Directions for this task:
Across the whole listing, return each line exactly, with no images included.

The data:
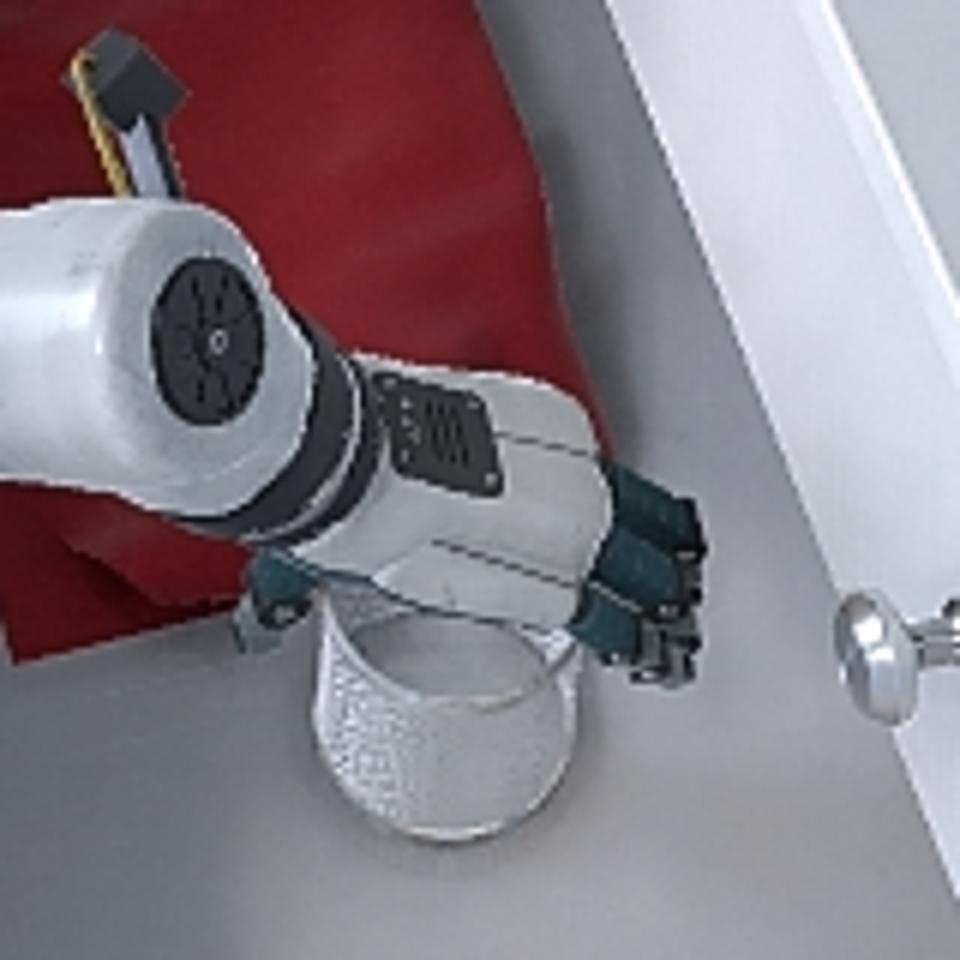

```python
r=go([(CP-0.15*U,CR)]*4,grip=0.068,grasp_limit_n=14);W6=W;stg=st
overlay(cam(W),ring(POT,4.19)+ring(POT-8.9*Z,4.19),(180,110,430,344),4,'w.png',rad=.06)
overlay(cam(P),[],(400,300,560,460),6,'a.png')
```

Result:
```python
r=go([(CP-0.15*U,CR)]*4,grip=0.068,grasp_limit_n=14);W6=W;stg=st
overlay(cam(W),ring(POT,4.19)+ring(POT-8.9*Z,4.19),(180,110,430,344),4,'w.png',rad=.06)
overlay(cam(P),[],(400,300,560,460),6,'a.png')
```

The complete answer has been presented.